Люди теснились: они хотели посмотреть на принцев и легатов, словно тут собралось созвездие звезд; можно было встретить представителей всей Меропы и доброй половины Сарацинии. Послы северных стран обливалась потом под своими бесценными шубами из голубых соболей, другие, словно иконы, сверкали сапфирами. Рядом проходили надменные солдаты Германской империи, одетые в свои пурпурные, символизирующие непоколебимость, одеяния. За ними следовала великолепная процессия: эмиры в необычных чалмах и женских платьях гарцевали на арабских жеребцах. Потом установилась тишина: все смотрели, как на чистокровном арабском скакуне, стоившем целого королевства, проезжал, неподвижно застыв в седле, украшенный золотом и рубинами атабек с той стороны реки Иордан.
Бурными приветствиями люди встретили появление Ги де Лузиньяна, который никогда еще не пользовался такой популярностью в народе. Так как ему не надо было сражаться на ристалище, он сидел на белом жеребце, одетый в усыпанную жемчугом долматику.
За ним следовали благородные дамы. Приподнявшись на локте, с вялым видом лежала на своих носилках королева Наполи, ее смазанные благовониями черные волосы опускались до земли.
Принцесса Анаки, которую прозвали «дамой-рыцарем» за то, что она сражалась с Тервагантом во главе своих отрядов, скрывала под маской свое изможденное лицо. Рядом с ней шел монах и читал ей стихи на латыни. Затем следовали принцессы — дочери короля, «украшенные перьями, словно иноходцы», как выразился какой-то зевака, в баснословно дорогих одеждах из парчи; пожилых и некрасивых принцесс было больше, все носили украшенные бриллиантами головные уборы, под тяжестью которых наклоняли головы; привлекательность их достигалась наличием квадратных декольте на платьях и способностью показывать груди.

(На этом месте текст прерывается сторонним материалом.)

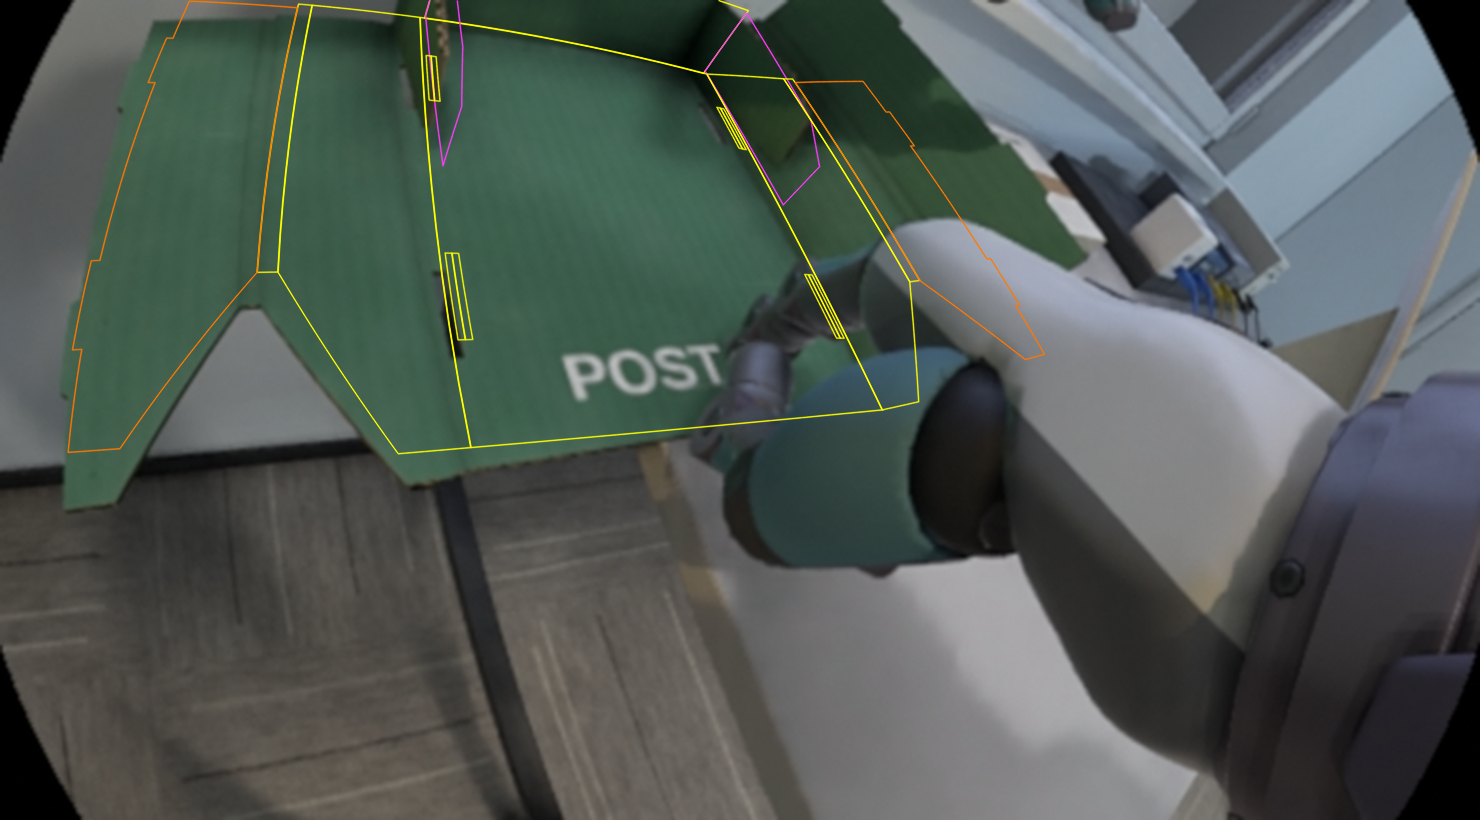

За ними тащили на привязи ручных рысей и леопардов, как в торжественных церемониях язычников.
В своих белых носилках Анна де Лузиньян, королева торжества, казалась больной. Ее восковое лицо мелькало в серебристых занавесках. Рядом на коне ехал король Ги. На дорогу бросали белые лепестки цветов, по земле тянулись гирлянды аронника и крохотных роз нежного бледно-розового цвета, которые в народе называют «букетами невесты». Какая-то горожанка вздохнула за спиной Сафаруса:
— Можно подумать, сейчас будут хоронить девственницу!

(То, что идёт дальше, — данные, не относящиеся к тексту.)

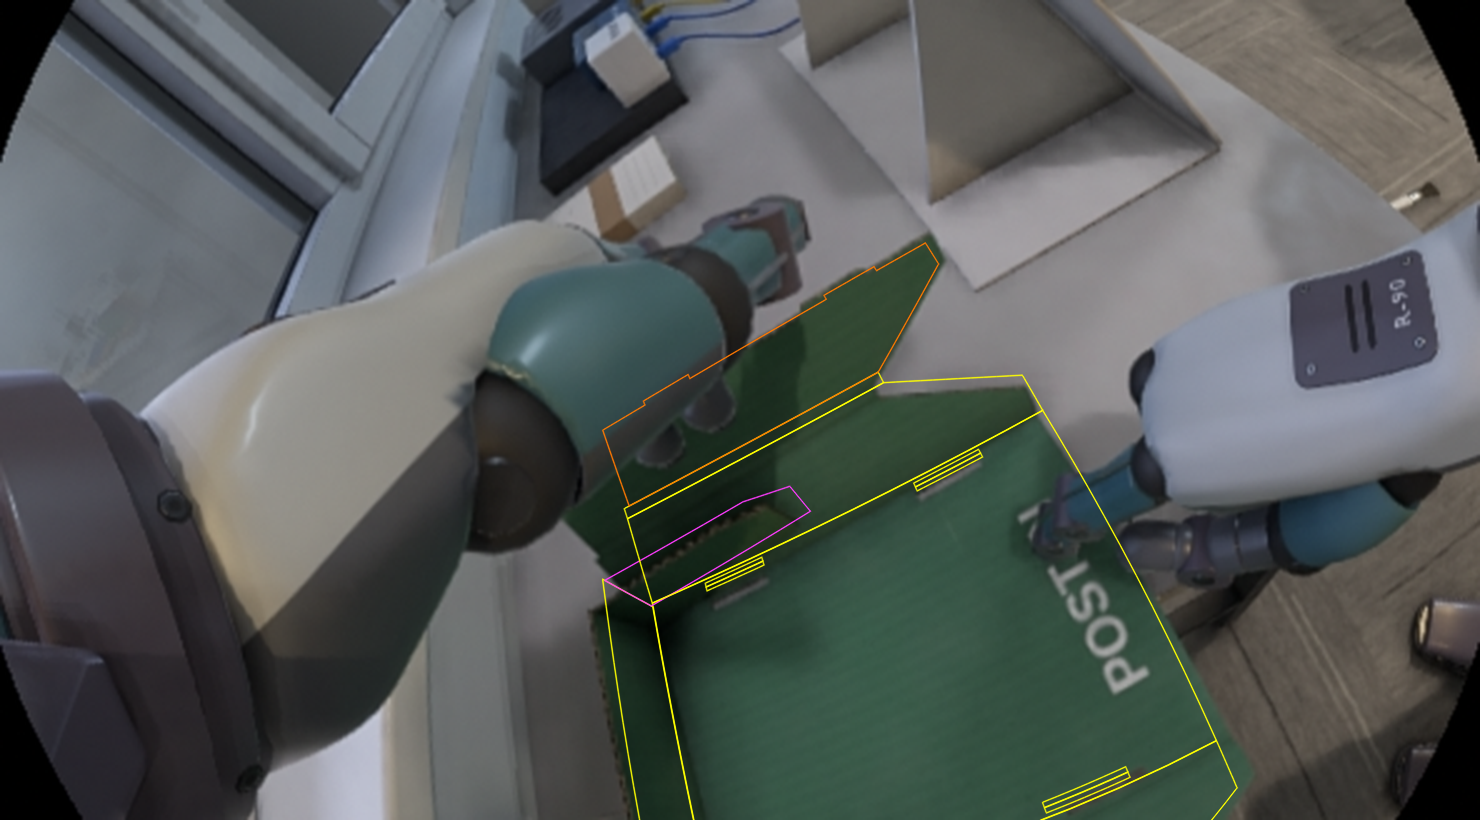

Когда все, не без шума, уселись в ложах и на скамьях амфитеатра, трижды протрубили бронзовые трубы.
Руководящий турниром маркиз де Селеси зачитал правила великосветских поединков на ристалищах; праздник устраивался в честь дочери короля, принцессы Анны де Лузиньян. «Слава дамам! Каждый рыцарь будет сражаться за свою веру, славу и свою избранницу».

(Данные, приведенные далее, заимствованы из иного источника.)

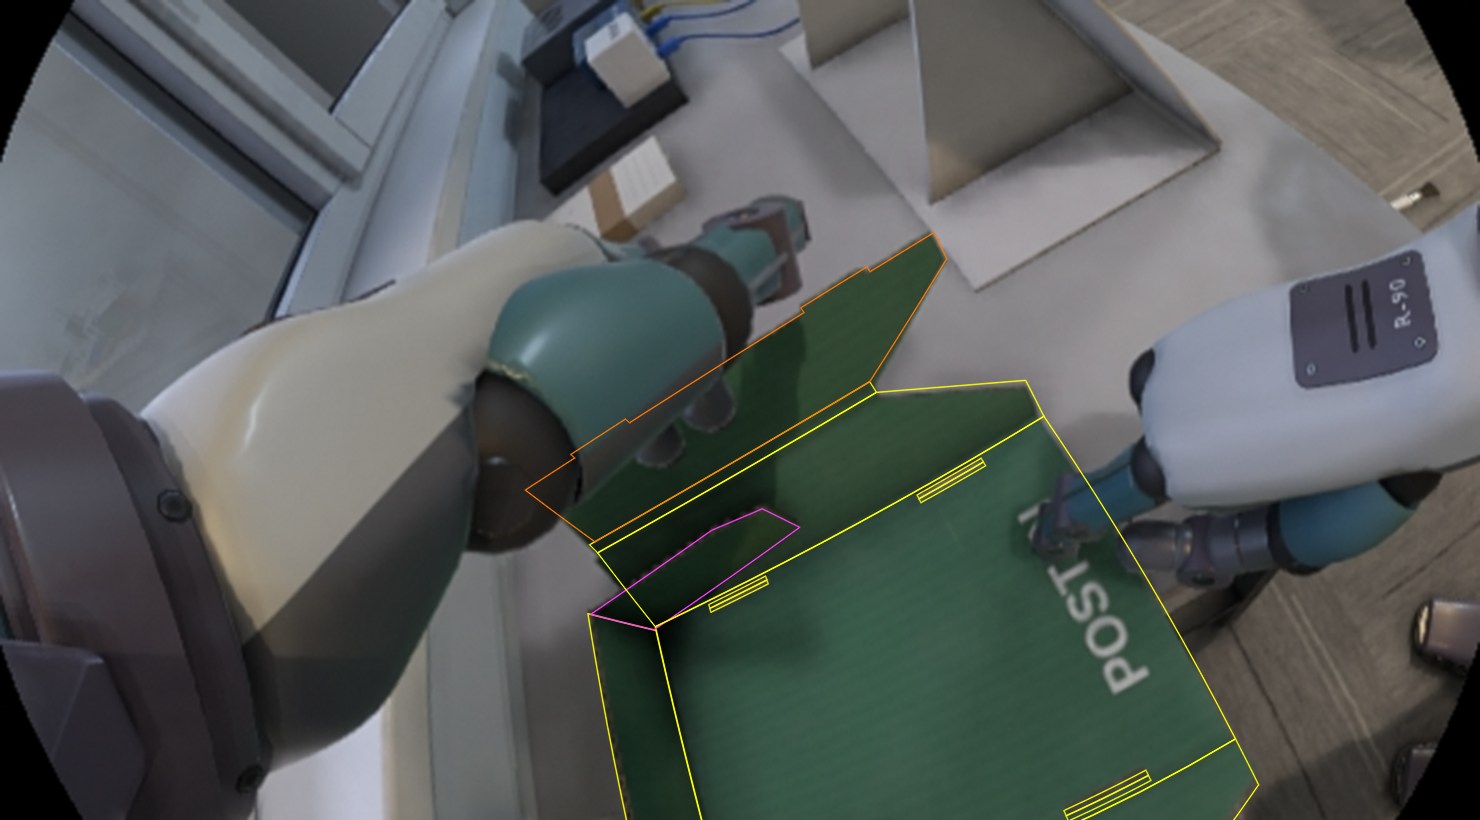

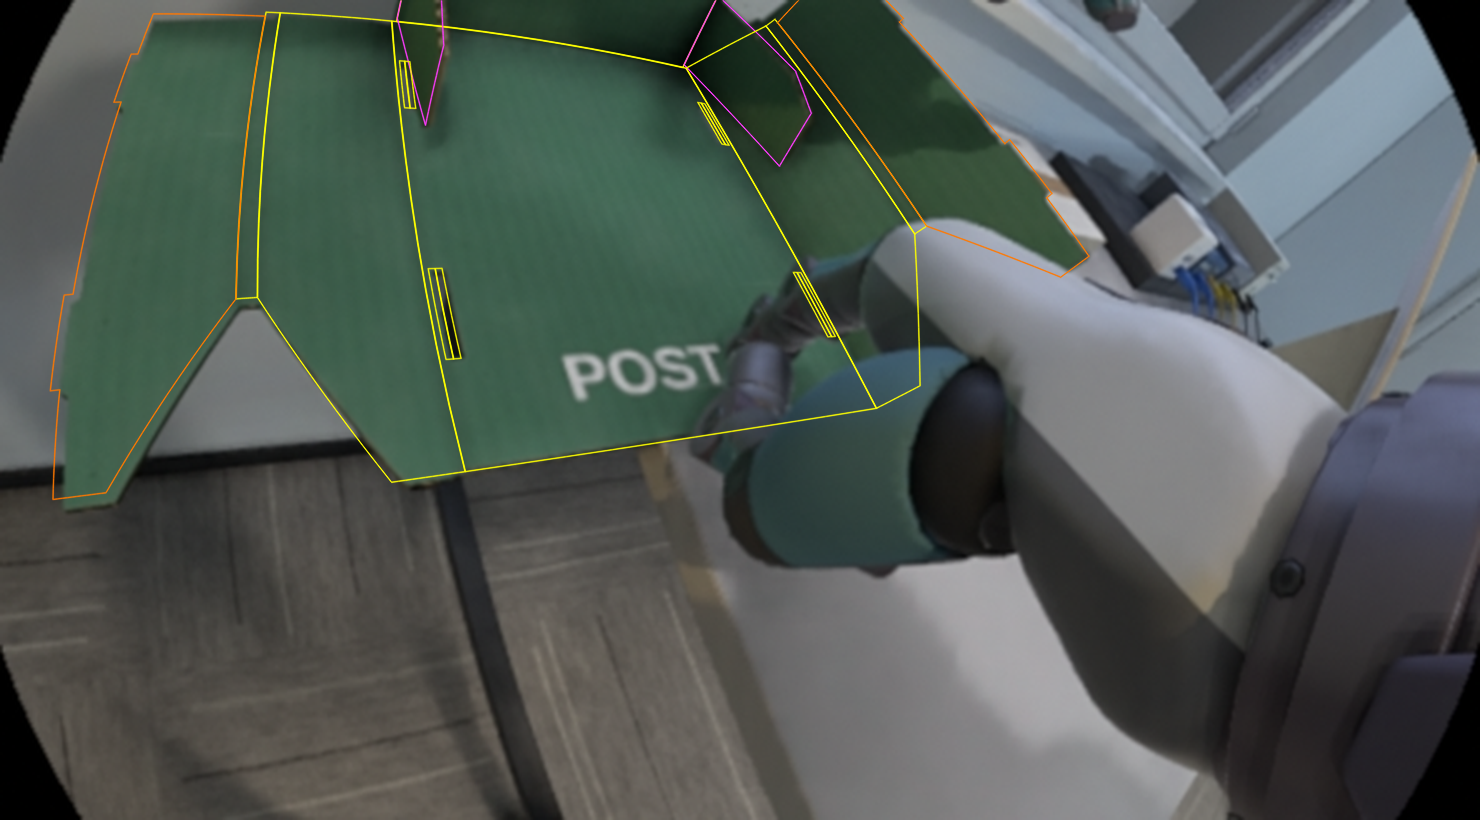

Рыцари поклялись не применять ни колдовских чар, ни запрещенных ударов. Они не будут носить ни зашитые в камзолы заклинания, ни оружия, вложенного демонами в их ножны: подобное выглядело бы бесчестным и грустным. Наконец, они будут сражаться до крови, а в особом случае — до смерти. Доспехи и конь побежденного переходят к победителю. Можно было вызвать на бой нескольких соперников, ударив копьем по их щитам. Победитель особых поединков избирает свою королеву, и та увенчает венком принца схваток.
Публика знала, что честь быть королевой принадлежит Анне, и аплодировала ей.
На первой галерее оставалась пустой лишь одна ложа, ее малиновые занавески были подняты. Небо над Иерушалаимом походило на купол из раскаленного сапфира. От пестрой толпы к бархатному занавесу поднимался тяжелый запах ладана, пота, благовоний, грязи. Внизу тамплиеры в бронзовых шлемах образовали три ряда. Вся Сарациния прибыла сюда: эмиры в халатах из редких тканей и чалмах с султаном, украшенных жемчугом и атрибутикой — серповидными ножами. Абд-эль-Малек сидел в своей жесткой золотисто-пурпурной кольчуге. Он поднял глаза и, ослепленный, опустил их. На обитом золотом троне он заметил скрывающееся в тускло-золотом одеянии привидение: Саламандра сдержала слово — она пришла на ристалище.